EU's Legally Binding 2040 Climate Target Now in Force
On April 7, 2026, Regulation (EU) 2026/667 entered into force, amending the European Climate Law by introducing a legally binding target of a 90% net reduction in greenhouse gas emissions by 2040. This represents one of the most ambitious mid-century climate commitments codified into law by any major economy, and sets the EU firmly on a trajectory toward its 2050 net-zero goal.
AI Foundation Models Proposed as Tool to Unify Climate Risk Research
A new perspective published in Nature Climate Change argues that advanced AI frameworks — specifically foundation models — offer a new opportunity to unify the fragmented domains of climate risks, societal responses, and their interactions. The authors contend that cross-disciplinary integration, which has been a persistent challenge, could be dramatically accelerated by AI systems trained across multiple climate-relevant datasets.
What to Watch Next
COP30 Preparations and NDC Deadlines: The 'Beyond COP' summit signals intensifying pressure ahead of COP30 in Belém, Brazil. Nations are expected to submit updated Nationally Determined Contributions (NDCs) in the coming months. Watch for whether major emitters close the gap identified in multi-model analyses showing that current net-zero pledges still leave an emissions gap relative to the well-below-2°C pathway.
El Niño Development Monitoring: Scientists and forecasters are actively watching sea surface temperature patterns for signs of an El Niño transition in the second half of 2026. Whether this materializes — and how strongly — will determine whether 2026 breaks the 2024 global temperature record as James Hansen predicts. NOAA and Copernicus seasonal outlooks will be key data anchors in the months ahead.

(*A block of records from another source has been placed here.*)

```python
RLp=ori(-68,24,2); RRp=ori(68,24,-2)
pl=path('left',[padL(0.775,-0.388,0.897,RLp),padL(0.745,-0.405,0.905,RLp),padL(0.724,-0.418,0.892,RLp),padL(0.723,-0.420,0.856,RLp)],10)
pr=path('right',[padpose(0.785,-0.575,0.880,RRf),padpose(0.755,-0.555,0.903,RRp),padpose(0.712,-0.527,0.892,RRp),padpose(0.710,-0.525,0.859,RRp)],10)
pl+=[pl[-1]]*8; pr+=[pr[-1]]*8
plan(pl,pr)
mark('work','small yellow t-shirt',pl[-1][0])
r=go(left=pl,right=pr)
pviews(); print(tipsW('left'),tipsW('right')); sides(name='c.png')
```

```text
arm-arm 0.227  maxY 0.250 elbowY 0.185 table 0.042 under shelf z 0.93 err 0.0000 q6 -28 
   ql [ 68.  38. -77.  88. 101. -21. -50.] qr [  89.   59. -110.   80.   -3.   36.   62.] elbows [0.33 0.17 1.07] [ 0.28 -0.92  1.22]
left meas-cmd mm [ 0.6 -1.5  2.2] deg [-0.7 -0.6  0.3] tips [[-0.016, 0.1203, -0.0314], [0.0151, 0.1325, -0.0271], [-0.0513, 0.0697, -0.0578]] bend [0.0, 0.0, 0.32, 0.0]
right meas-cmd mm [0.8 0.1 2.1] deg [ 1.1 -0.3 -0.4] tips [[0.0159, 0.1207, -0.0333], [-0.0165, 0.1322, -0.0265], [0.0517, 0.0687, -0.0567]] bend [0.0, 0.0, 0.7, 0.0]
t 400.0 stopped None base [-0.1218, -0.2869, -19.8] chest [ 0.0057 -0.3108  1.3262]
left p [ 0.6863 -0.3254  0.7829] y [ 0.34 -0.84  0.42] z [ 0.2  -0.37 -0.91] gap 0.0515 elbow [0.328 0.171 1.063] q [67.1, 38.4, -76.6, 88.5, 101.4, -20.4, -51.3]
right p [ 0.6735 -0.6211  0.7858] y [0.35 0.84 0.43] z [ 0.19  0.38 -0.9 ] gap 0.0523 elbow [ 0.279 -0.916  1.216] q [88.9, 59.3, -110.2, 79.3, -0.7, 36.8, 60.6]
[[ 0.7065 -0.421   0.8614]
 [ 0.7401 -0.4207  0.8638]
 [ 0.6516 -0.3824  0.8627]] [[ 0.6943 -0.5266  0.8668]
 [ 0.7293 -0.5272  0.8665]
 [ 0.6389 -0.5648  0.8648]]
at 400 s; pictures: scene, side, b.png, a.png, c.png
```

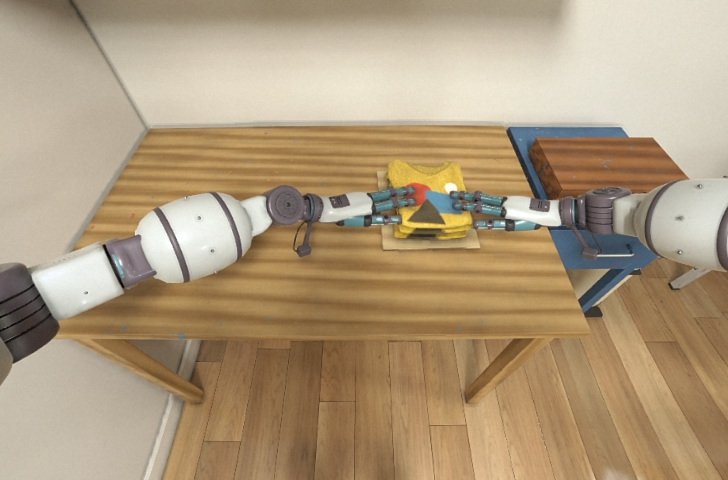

Microplastics Climate Forcing Research: The Scientific American report on airborne microplastics as a warming agent is an emerging research thread with significant implications for climate models, which currently do not systematically account for this forcing. Expect follow-on studies quantifying the magnitude of the effect and calls for its inclusion in IPCC assessment models.
EU 2040 Climate Law Implementation: With Regulation (EU) 2026/667 having entered into force on April 7, the focus now shifts to implementation — including how the EU will update its 2030 emissions reduction framework to align with the new 2040 target, and how the Carbon Border Adjustment Mechanism (CBAM) will be calibrated accordingly.